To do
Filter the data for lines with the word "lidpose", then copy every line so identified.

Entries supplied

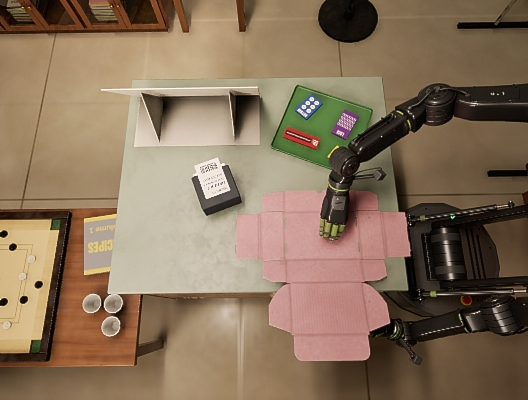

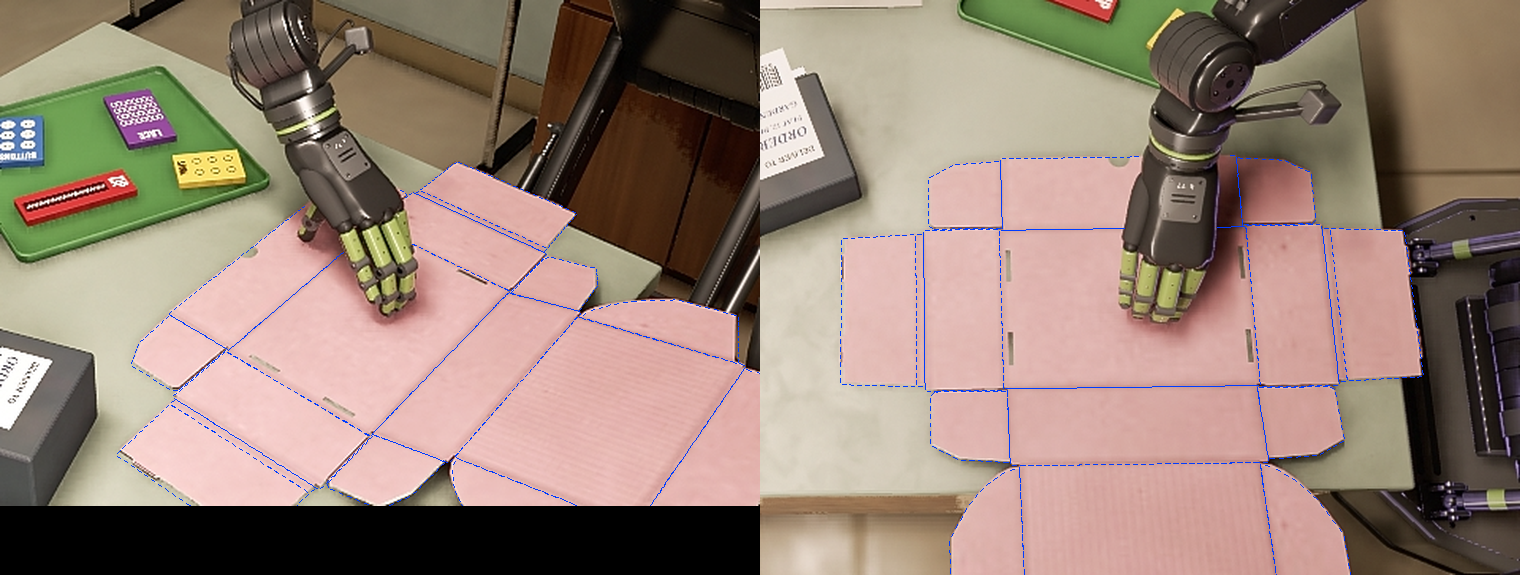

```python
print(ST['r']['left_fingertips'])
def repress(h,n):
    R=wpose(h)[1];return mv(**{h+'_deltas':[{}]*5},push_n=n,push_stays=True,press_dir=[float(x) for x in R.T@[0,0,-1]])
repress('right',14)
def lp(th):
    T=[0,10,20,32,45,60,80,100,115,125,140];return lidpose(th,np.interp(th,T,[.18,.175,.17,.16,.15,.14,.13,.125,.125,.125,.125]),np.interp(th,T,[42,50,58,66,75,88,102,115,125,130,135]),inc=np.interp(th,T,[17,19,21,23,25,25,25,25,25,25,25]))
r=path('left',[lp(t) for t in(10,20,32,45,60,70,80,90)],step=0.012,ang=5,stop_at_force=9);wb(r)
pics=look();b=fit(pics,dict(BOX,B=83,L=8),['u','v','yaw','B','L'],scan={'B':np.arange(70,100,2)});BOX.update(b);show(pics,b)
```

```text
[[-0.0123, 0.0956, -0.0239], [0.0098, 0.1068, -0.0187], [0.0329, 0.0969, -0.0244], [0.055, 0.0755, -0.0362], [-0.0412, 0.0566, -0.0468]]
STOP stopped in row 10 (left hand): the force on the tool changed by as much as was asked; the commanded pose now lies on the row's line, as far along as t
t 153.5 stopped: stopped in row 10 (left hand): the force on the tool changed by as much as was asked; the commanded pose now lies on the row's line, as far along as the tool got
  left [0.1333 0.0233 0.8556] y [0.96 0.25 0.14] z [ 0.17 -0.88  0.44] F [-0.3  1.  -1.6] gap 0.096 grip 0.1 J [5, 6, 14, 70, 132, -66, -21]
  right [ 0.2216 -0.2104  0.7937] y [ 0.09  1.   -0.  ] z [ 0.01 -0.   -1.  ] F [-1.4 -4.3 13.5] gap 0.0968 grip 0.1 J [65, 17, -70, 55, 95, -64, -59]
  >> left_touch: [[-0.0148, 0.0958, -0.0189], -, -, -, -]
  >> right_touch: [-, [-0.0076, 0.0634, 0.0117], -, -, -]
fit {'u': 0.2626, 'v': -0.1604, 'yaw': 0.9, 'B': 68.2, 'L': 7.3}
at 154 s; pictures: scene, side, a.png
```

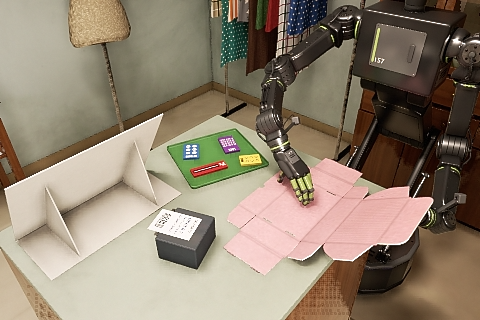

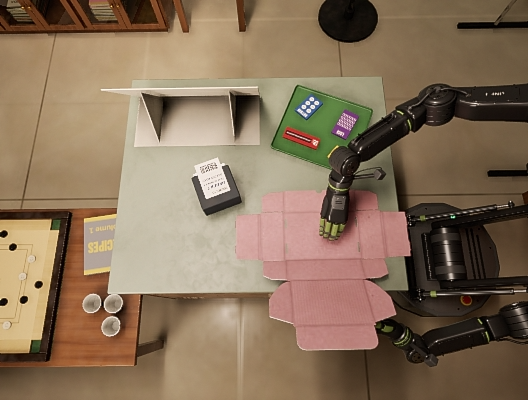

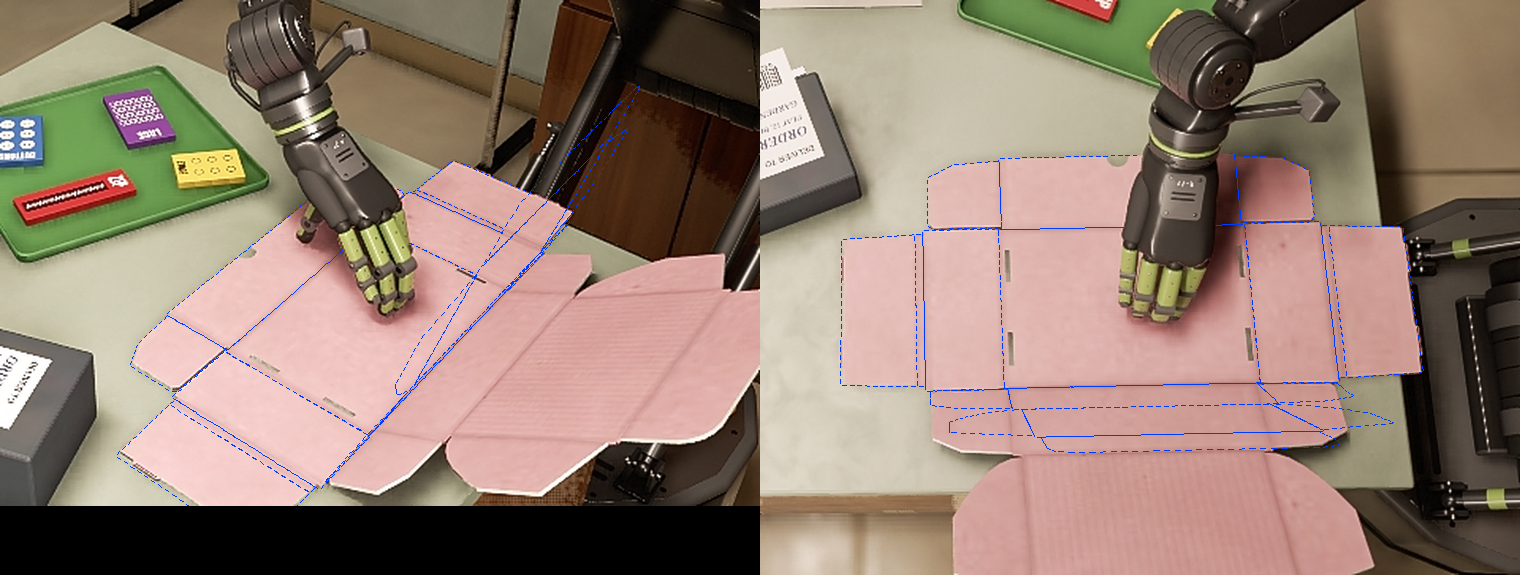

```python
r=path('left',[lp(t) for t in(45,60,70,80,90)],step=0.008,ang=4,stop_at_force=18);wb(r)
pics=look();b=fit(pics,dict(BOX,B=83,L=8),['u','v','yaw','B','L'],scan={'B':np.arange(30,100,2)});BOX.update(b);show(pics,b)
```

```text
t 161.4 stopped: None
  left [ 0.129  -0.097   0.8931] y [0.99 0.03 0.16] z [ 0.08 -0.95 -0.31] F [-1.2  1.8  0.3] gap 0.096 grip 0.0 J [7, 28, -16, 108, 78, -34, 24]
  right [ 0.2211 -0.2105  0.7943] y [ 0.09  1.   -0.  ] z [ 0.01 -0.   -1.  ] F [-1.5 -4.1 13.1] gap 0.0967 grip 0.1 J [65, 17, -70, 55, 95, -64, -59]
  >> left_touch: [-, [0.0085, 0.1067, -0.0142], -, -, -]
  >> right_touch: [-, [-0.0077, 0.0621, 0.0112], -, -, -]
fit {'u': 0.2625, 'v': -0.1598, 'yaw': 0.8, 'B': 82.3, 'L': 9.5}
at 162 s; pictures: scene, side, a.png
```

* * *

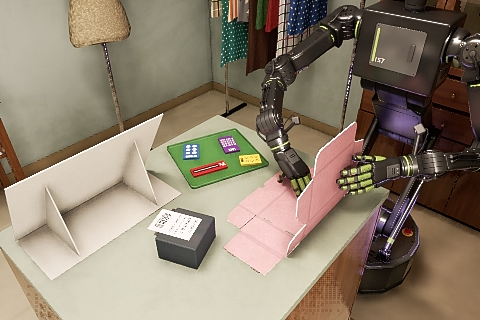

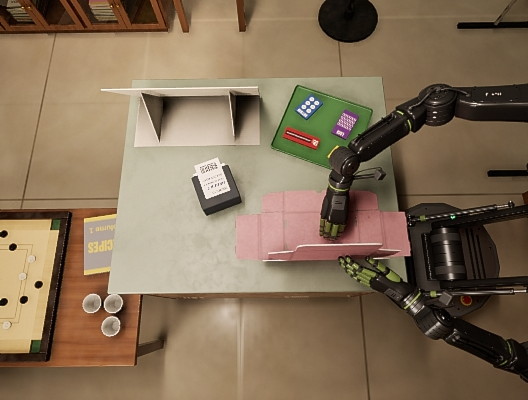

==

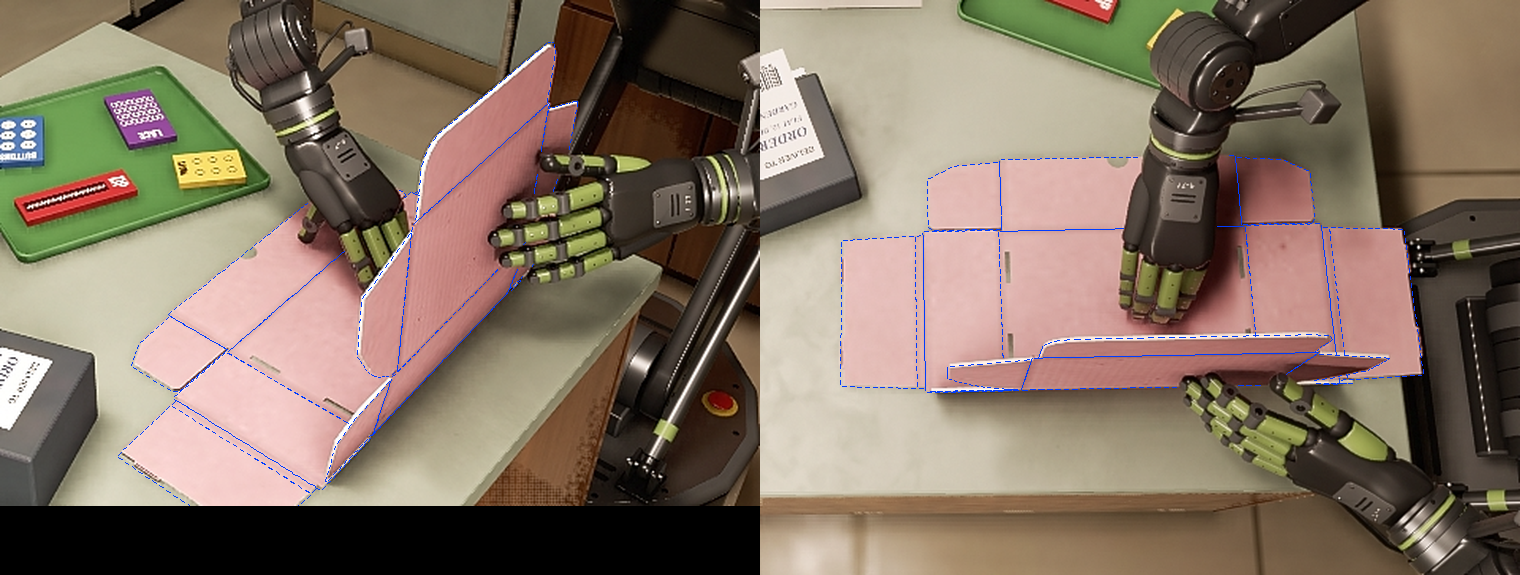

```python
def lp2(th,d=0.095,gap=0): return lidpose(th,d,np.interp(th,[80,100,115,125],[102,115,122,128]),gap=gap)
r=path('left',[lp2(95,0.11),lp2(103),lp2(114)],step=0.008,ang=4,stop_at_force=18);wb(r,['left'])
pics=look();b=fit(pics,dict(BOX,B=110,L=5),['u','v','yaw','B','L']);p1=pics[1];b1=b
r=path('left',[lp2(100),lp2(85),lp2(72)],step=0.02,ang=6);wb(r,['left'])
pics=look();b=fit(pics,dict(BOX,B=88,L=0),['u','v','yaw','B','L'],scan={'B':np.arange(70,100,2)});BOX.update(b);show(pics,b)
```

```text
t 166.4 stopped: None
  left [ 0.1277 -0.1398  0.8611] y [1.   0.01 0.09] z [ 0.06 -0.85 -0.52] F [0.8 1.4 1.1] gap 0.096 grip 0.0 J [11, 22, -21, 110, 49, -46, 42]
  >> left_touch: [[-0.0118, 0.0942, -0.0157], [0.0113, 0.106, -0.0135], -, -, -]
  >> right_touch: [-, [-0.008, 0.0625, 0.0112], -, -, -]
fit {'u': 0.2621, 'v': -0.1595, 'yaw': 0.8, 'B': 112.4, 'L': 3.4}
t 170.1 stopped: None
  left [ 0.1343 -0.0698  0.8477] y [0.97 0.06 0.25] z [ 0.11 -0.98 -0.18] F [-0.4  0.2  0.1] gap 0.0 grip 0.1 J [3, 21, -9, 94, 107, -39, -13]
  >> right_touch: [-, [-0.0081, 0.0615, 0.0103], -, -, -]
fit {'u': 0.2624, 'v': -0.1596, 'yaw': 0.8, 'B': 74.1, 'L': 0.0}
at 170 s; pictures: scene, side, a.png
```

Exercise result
    T=[0,10,20,32,45,60,80,100,115,125,140];return lidpose(th,np.interp(th,T,[.18,.175,.17,.16,.15,.14,.13,.125,.125,.125,.125]),np.interp(th,T,[42,50,58,66,75,88,102,115,125,130,135]),inc=np.interp(th,T,[17,19,21,23,25,25,25,25,25,25,25]))
def lp2(th,d=0.095,gap=0): return lidpose(th,d,np.interp(th,[80,100,115,125],[102,115,122,128]),gap=gap)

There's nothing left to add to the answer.